Pros and Cons of the ordered paradigm


Ordered modeling has been in Solid Edge since day one. It is like an old friend that many long time users are comfortable with, and experienced in. Many of the users I talk to claim that they like the control that ordered modeling gives them. Ordered modeling forces the user to build the model in a certain order of steps, which are predefined by the intent of the designer.

For example, the designer starts with the sketch or profile for his/her base feature. He/she draws the profile and constrains it with 2D geometric and dimensional constraints. By doing this he/she is controlling how the sketch can change. This involves some thinking ahead and predictions of potential future edits. 

Once the sketch is complete, it becomes the parent of the base feature. In other words the sketch drives the base feature. Additional profile base features are then added to the base feature in a similar manner. Each becoming a child of the base feature, thus creating an ordered structure that is shown in the Pathfinder. Treatment features are then added, creating more parent child relationships, until you have a completed model.

The ordered structure appeals to a lot of designers. Especially, if the design lends itself to a master model approach, where you create a master model and then generate many variations off that model by simply changing a few parameters. This does require intelligent set up of the master model and a good understanding of how the model was constructed.
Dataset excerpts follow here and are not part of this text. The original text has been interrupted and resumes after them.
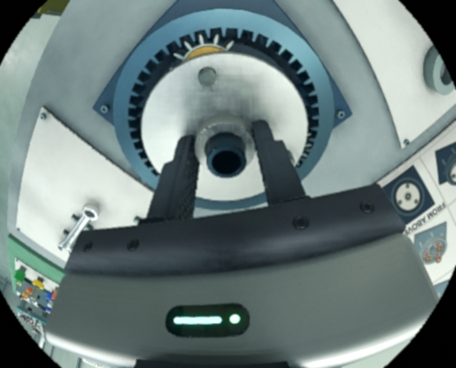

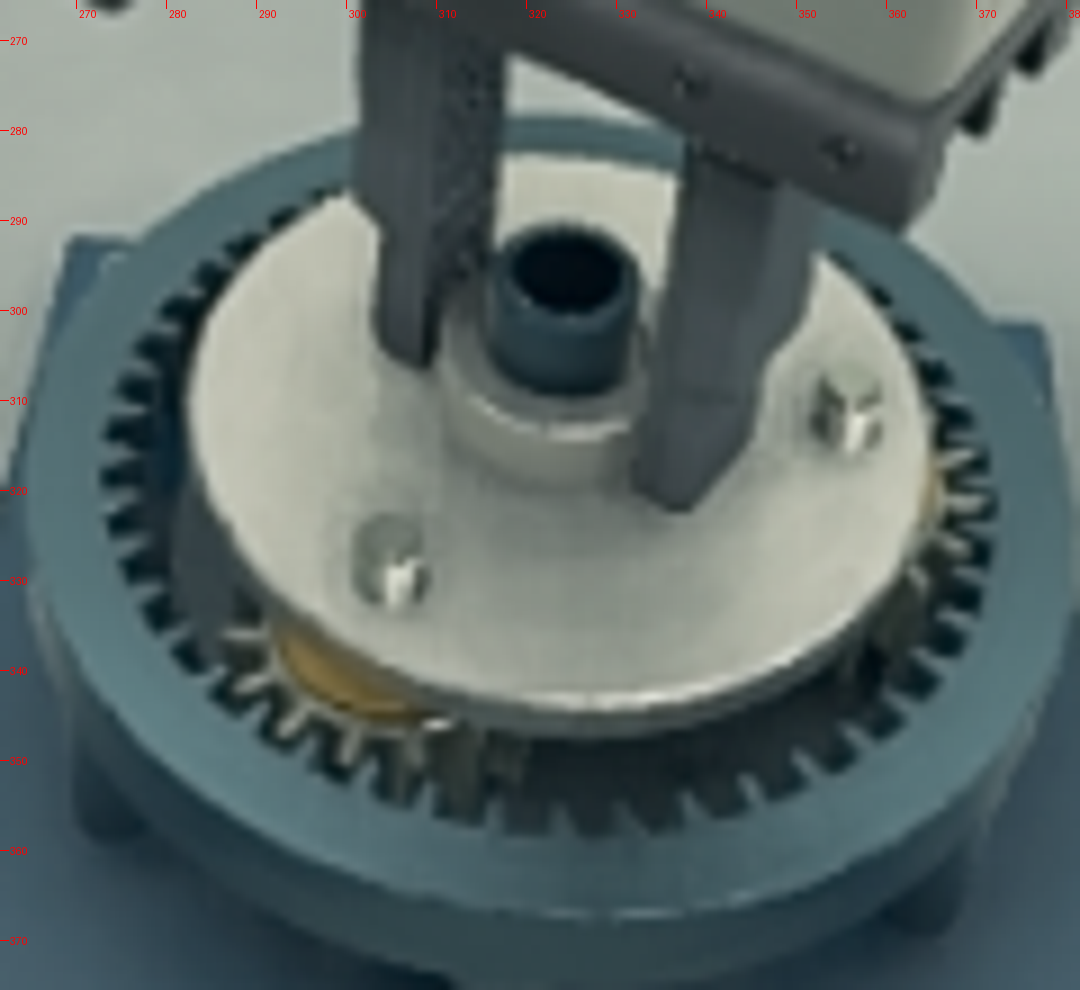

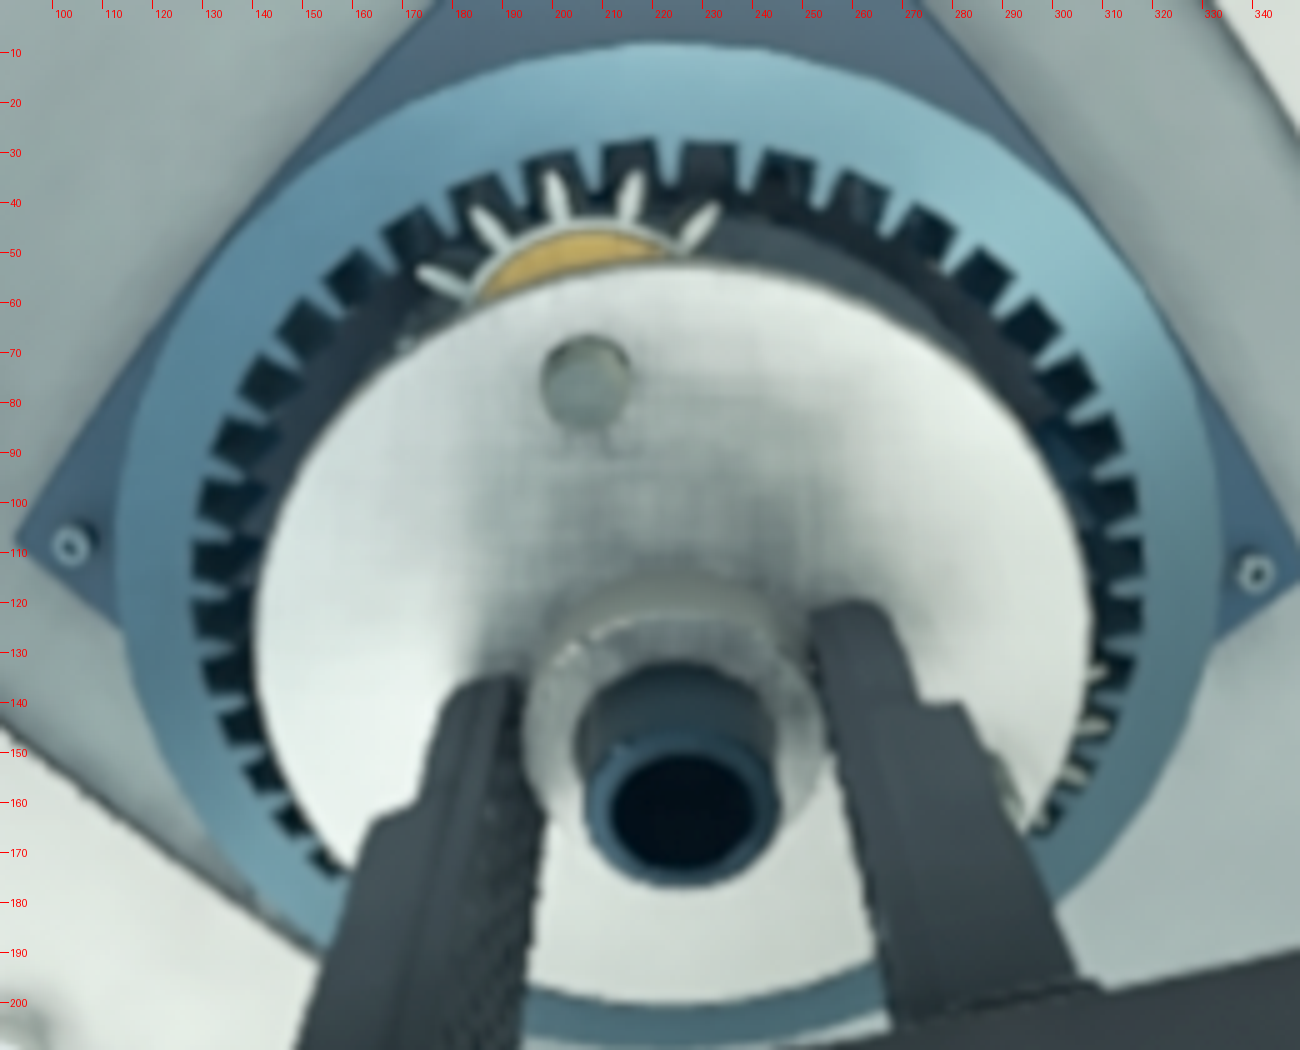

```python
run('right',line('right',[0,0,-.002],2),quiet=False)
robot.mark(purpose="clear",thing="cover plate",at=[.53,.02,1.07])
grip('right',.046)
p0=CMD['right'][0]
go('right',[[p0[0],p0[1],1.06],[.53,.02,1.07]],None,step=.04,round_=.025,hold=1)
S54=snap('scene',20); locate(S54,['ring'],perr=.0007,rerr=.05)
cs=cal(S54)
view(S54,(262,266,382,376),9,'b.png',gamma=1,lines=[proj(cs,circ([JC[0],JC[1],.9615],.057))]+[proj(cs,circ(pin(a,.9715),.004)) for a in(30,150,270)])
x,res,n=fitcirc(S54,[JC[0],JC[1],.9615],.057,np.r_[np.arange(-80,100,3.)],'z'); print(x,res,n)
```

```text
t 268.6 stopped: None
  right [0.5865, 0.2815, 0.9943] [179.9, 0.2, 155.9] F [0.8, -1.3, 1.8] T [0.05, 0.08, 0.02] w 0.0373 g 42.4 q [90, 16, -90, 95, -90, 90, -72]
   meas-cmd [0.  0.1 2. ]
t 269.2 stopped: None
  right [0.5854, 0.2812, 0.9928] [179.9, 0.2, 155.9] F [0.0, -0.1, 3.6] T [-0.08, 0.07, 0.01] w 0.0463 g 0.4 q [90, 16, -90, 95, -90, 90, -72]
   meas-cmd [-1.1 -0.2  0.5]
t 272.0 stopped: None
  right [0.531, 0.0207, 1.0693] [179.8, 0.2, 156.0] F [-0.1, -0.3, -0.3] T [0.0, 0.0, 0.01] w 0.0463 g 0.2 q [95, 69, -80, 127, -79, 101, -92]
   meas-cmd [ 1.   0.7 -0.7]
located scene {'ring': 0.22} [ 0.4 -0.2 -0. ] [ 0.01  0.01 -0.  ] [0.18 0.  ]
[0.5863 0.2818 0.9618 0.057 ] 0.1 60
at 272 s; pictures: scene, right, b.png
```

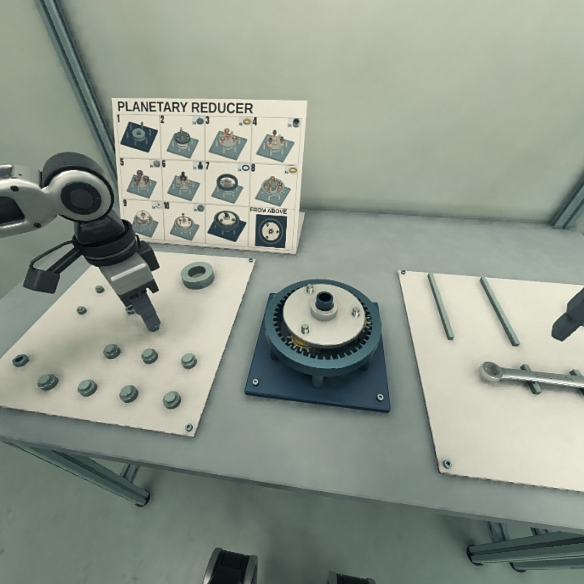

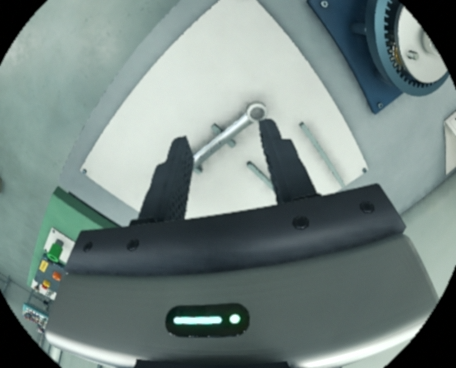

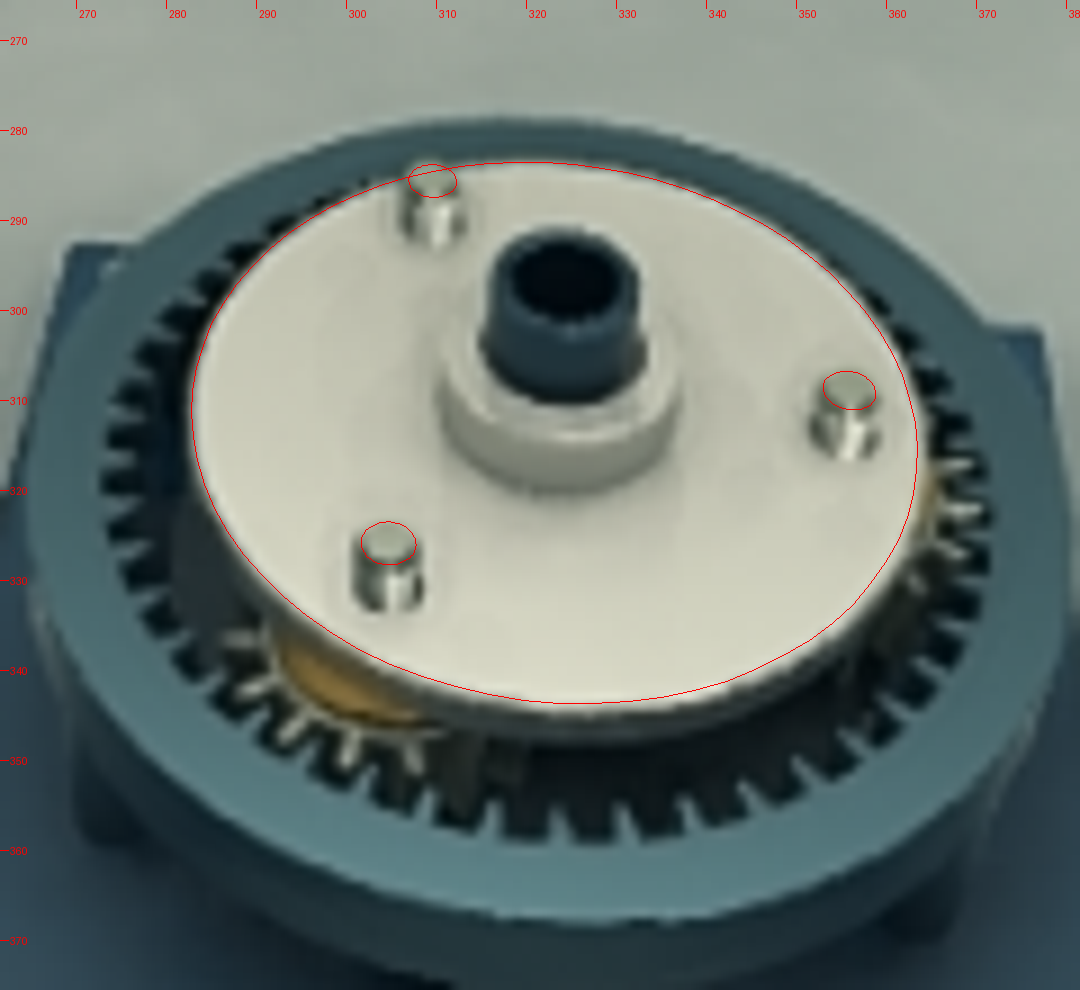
So when I ask my customers what they like most about ordered? I get the following list of Pros:

Very structured approach to modeling.
Predictability to the designer who created the model.
Ability to lock down how the model behaves.
Other users can’t accidentally change my design.
Easy to set up family of parts or family of assemblies with a master model approach.
Long accepted method of modeling with a proven track record.  
Creating the initial model is just as fast in ordered as it is in synchronous method.
I am use to ordered design and have lots of ordered legacy data.

From a designer’s point of view, all these are good reasons to stay in the ordered paradigm. However when I look at the list, I get a feeling of déjà vu. It looks very similar to the list of reasons that designers use to give for staying in 2D. But we all know that many companies have switched to 3D. Why? Because the industry recognized that switching to 3D design provided many advantages. In other words there were a lot of Cons in 2D design. So what are the Cons of the ordered method?

It should be noted that some of the Cons or disadvantages that I am about to list come from working with the synchronous technology for almost 6 years now. Many designers will disagree with some of these because they do not have a true understanding of how synchronous modeling works. So with that in mind let me list some of the main problems with ordered designs.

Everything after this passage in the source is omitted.